Он попытался приподнять Филатова, Дроздов пришел ему на помощь, но тут доктор буровой опустился на пол, прислонившись к стене.
– Виноват, – проговорил он. Его обросшее щетиной лицо скривилось в подобии улыбки. – Мы не очень-то гостеприимны.
– Теперь все, доктор, можете положиться на нас, – тихо заметил Грубозабойщиков. – Всю необходимую помощь получите. Один вопрос: эти люди транспортабельны?
– Не знаю, – Дитковский сильно потер рукой налитые кровью глаза, покрытые копотью веки. – Некоторым за последнюю ночь стало хуже. Вот у этих двоих, по-моему, воспаление легких. Дома мы их поправили бы в считаные дни, а тут… Все из-за холода… Вся энергии уходит не на борьбу с увечьями, а на выработку тепла. Иначе организм дойдет до точки…
– Не стоит падать духом, – сказал Грубозабойщиков. – Нам потребуется полчаса, чтобы забрать всех на борт. Кого первого, Игорь Николаевич?
– Зубринского, доктора, Филатова и вот этого, – мгновенно сообщил Кузнецов.
– Кожевников, радист, – представился тот, на которого указал врач. – Мы уж и не надеялись, что вы вернетесь. – Он кое-как поднялся и встал, сильно пошатываясь. – Я сам.
– Не спорьте, – жестко бросил Грубозабойщиков. – Рукавишников, кончай со своим пойлом. Пойдешь с ними. Сколько времени тебе понадобится, чтобы провести сюда с лодки кабель, установить пару мощных обогревателей и освещение?
– Одному?
– Бери в помощь любого!
– За четверть часа управимся. Могу протянуть еще и телефон, Владимир Анатольевич.
– Это будет кстати. Кто там с носилками – когда будете возвращаться, прихватите одеяла, теплую одежду, горячую воду. Канистры с водой заверните в одеяла… Что еще, Кузнецов?
– Пока ничего, товарищ командир.
– Тогда все.
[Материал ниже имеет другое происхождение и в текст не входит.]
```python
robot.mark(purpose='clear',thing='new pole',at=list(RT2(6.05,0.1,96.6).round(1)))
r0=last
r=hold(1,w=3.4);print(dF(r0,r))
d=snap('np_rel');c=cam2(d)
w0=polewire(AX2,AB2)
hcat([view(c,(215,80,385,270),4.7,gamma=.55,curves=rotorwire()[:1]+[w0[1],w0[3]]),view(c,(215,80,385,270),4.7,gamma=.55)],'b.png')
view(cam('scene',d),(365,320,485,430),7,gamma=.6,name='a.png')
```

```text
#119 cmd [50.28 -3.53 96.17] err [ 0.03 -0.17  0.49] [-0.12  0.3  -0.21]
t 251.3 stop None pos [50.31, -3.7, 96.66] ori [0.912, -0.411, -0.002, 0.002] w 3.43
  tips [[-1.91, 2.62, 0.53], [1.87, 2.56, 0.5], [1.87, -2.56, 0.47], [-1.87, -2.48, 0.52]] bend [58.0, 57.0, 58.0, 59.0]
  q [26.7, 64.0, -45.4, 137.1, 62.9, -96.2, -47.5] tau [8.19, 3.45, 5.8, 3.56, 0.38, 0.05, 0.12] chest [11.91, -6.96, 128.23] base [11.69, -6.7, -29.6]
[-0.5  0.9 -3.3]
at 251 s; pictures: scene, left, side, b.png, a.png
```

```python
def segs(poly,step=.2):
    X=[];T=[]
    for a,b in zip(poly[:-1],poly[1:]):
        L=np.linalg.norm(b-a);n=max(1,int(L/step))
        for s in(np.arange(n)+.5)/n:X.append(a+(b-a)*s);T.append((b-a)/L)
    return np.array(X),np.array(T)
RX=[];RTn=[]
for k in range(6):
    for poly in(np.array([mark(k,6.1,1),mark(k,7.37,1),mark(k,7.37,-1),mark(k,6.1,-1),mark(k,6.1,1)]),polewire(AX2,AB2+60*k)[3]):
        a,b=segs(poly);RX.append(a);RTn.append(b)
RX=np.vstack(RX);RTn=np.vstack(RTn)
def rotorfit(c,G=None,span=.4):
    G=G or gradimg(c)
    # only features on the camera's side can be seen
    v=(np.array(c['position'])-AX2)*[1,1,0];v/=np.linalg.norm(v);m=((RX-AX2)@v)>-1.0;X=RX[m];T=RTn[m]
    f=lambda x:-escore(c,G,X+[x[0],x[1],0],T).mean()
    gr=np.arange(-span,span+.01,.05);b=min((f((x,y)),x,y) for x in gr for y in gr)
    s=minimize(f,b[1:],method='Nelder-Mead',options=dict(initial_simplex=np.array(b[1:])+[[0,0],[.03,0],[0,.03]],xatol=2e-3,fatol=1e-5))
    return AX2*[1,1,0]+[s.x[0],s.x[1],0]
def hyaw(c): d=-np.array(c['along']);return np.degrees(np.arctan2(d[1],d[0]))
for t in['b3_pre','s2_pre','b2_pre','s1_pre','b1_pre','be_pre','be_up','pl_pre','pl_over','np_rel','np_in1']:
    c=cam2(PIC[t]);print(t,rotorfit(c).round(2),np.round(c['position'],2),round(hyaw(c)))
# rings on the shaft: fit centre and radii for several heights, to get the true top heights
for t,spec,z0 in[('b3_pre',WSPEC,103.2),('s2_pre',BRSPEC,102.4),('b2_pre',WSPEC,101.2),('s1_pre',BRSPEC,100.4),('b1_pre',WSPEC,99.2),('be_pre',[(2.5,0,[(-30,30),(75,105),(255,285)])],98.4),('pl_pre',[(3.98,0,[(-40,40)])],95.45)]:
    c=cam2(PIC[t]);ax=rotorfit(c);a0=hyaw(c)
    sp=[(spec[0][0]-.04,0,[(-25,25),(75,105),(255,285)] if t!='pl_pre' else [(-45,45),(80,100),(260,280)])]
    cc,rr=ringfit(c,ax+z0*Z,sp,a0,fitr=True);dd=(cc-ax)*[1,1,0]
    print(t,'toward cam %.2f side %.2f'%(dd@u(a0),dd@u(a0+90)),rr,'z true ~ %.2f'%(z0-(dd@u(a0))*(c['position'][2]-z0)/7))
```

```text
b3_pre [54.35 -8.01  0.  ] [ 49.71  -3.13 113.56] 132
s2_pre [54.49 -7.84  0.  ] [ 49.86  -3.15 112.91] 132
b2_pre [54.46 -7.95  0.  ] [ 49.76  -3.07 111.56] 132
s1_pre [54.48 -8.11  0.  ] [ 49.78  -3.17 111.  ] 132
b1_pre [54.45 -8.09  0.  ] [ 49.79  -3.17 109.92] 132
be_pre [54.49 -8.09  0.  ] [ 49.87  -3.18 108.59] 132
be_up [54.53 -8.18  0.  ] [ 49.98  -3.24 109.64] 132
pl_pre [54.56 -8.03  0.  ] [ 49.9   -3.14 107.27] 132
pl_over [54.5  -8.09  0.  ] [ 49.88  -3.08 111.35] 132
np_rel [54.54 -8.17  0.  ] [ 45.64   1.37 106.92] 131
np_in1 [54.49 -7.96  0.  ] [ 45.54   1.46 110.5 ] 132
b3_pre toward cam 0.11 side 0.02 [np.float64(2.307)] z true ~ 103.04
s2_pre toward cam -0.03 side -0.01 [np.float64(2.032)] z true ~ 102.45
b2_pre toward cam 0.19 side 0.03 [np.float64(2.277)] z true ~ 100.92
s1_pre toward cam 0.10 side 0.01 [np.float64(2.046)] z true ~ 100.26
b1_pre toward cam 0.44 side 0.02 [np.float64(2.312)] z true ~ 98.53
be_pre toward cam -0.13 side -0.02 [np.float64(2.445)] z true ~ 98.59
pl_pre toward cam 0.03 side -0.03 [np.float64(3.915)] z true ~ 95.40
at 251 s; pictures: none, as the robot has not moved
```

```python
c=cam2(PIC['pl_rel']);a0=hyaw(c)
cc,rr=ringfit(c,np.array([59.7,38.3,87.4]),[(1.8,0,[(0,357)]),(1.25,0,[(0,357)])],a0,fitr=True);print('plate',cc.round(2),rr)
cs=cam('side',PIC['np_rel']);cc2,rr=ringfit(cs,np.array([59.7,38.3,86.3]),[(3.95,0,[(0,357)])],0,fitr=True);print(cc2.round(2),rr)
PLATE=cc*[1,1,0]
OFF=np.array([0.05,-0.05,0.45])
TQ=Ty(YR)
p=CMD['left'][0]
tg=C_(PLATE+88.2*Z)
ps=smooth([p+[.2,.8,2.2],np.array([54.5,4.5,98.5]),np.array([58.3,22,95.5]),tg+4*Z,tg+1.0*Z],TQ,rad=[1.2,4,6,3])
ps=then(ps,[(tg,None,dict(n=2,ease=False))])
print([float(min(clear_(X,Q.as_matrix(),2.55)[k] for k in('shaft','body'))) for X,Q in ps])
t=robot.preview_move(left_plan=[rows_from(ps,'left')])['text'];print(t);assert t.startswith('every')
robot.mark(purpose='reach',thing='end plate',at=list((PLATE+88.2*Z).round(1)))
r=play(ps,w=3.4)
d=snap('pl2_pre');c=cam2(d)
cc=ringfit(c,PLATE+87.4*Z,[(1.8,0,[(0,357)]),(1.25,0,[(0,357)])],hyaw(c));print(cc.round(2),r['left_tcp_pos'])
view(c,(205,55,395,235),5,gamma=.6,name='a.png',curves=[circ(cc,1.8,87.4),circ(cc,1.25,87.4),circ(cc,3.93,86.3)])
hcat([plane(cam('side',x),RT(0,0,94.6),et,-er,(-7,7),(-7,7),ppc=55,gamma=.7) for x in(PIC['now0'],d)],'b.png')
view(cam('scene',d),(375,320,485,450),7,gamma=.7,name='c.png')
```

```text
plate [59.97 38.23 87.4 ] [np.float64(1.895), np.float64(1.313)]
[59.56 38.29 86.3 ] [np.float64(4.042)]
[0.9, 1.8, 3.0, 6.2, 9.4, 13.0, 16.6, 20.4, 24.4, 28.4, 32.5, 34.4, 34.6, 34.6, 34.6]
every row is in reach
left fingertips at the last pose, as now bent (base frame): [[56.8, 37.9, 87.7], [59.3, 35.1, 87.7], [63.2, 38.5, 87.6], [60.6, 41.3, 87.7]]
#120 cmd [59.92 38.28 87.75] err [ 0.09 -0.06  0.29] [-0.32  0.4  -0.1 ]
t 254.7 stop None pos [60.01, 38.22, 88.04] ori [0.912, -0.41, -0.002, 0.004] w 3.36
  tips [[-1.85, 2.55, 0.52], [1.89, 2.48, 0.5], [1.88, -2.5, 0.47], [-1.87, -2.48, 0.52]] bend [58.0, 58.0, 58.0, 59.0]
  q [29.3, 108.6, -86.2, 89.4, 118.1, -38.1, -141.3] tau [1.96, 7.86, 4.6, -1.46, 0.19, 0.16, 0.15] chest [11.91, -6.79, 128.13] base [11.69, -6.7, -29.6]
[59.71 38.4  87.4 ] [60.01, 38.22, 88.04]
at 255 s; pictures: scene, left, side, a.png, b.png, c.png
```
Отправляйтесь!
Рукавишников вынул ложку из котелка, аппетитно облизал, одобрительно чмокнул и печально покачал головой.
– Эх, такое добро пропадет! – горестно произнес он, отправляясь за носильщиками.
Из людей, лежащих на полу, четверо бодрствовали – водитель вездехода Хитренко, кок Нечаев и двое бурильщиков братья-близнецы Харламовы. Они даже обгорели и обморозились почти одинаково, основные ожоги располагались на правой стороне лица. Остальные не то спали, не то находились в глубоком обмороке. Дроздов с Кузнецовым принялись их осматривать. Причем, конечно, корабельный врач осматривал их более внимательно, пользуясь градусником и стетоскопом.